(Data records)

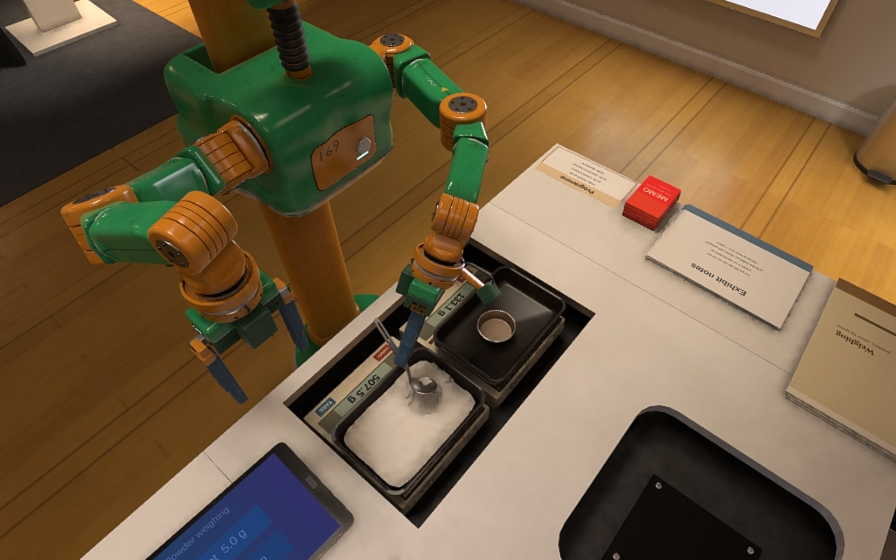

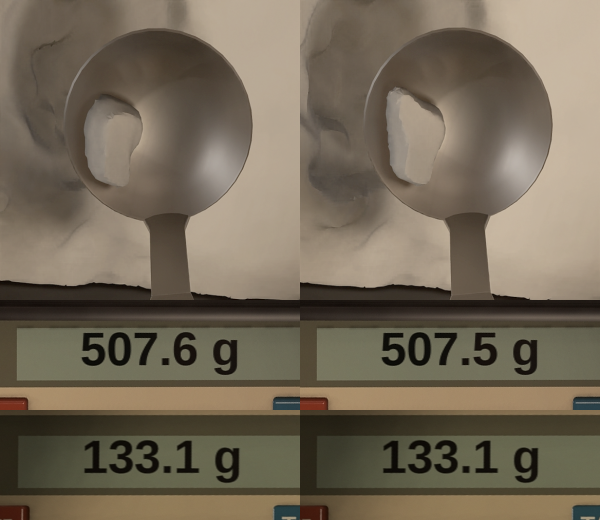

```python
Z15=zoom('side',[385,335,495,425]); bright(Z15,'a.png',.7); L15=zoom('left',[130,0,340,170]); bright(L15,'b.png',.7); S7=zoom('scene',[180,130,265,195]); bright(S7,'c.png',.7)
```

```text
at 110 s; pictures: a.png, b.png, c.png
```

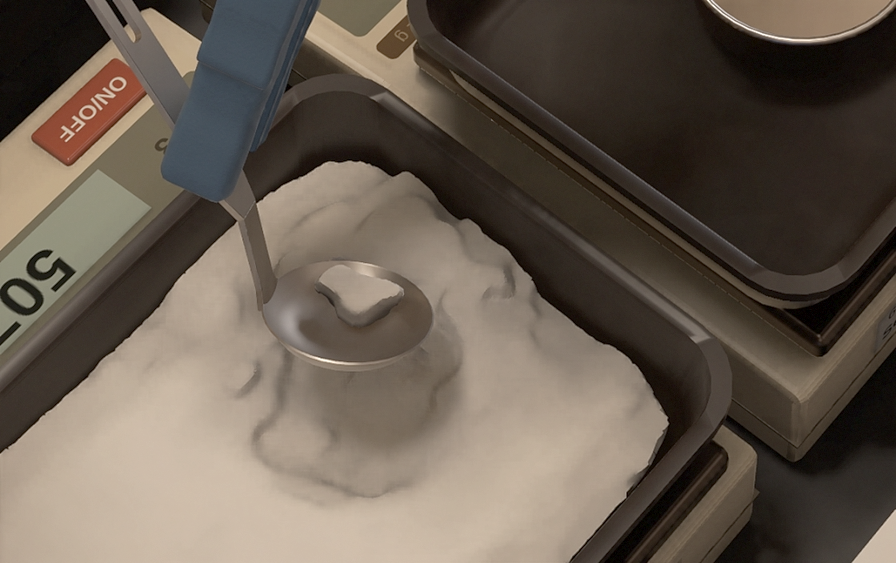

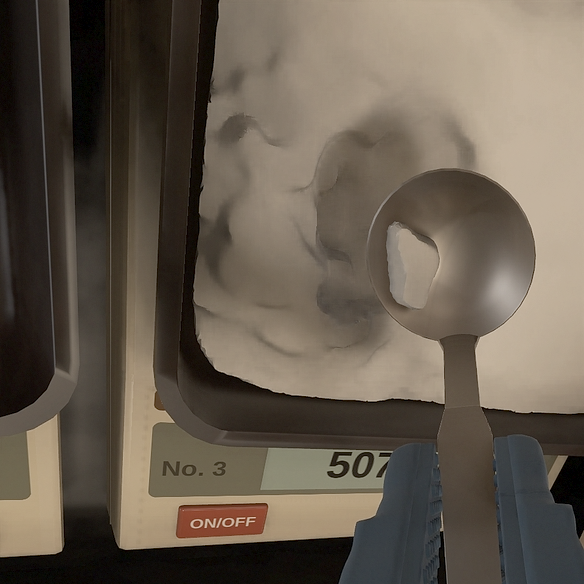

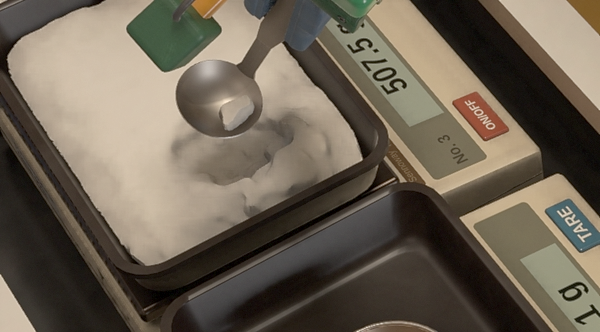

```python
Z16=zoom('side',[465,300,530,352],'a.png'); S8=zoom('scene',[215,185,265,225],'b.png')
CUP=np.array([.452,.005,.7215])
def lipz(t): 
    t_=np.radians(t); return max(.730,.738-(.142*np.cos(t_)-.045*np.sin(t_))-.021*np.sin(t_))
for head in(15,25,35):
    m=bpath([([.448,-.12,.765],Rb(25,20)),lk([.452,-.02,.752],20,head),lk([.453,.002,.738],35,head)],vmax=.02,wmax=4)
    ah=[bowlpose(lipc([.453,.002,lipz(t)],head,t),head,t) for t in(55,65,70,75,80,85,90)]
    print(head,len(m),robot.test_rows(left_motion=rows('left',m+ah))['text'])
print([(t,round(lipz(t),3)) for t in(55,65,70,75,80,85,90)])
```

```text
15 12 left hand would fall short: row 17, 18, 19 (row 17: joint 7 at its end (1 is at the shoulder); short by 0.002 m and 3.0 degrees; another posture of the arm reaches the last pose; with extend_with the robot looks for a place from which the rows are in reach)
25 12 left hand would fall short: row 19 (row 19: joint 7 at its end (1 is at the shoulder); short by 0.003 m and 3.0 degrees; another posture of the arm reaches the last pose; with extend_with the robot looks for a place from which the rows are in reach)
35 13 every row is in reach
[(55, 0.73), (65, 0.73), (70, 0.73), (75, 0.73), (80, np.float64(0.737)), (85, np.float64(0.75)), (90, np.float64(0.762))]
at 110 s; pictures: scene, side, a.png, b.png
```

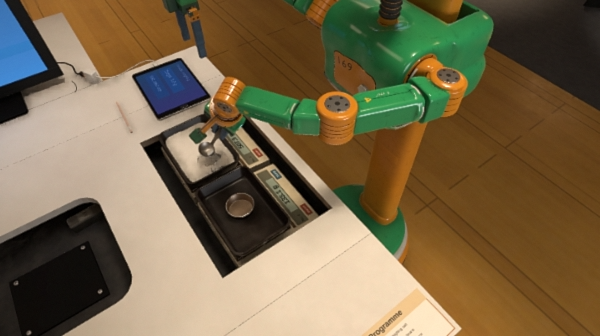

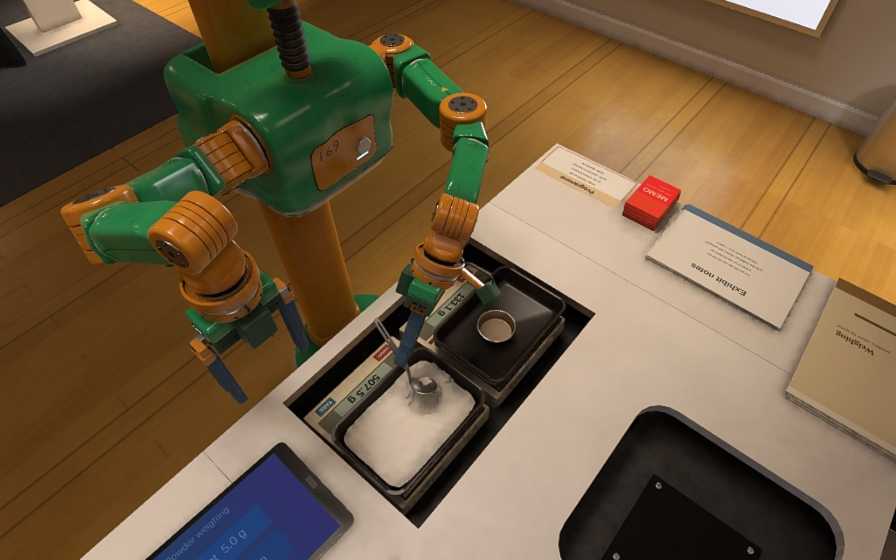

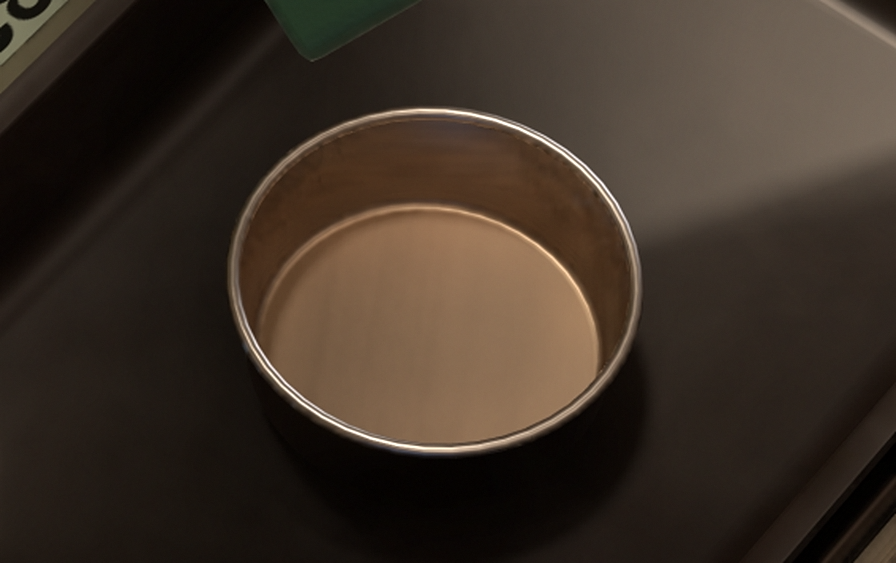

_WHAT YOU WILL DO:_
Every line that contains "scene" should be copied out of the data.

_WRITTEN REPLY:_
Z15=zoom('side',[385,335,495,425]); bright(Z15,'a.png',.7); L15=zoom('left',[130,0,340,170]); bright(L15,'b.png',.7); S7=zoom('scene',[180,130,265,195]); bright(S7,'c.png',.7)
Z16=zoom('side',[465,300,530,352],'a.png'); S8=zoom('scene',[215,185,265,225],'b.png')
at 110 s; pictures: scene, side, a.png, b.png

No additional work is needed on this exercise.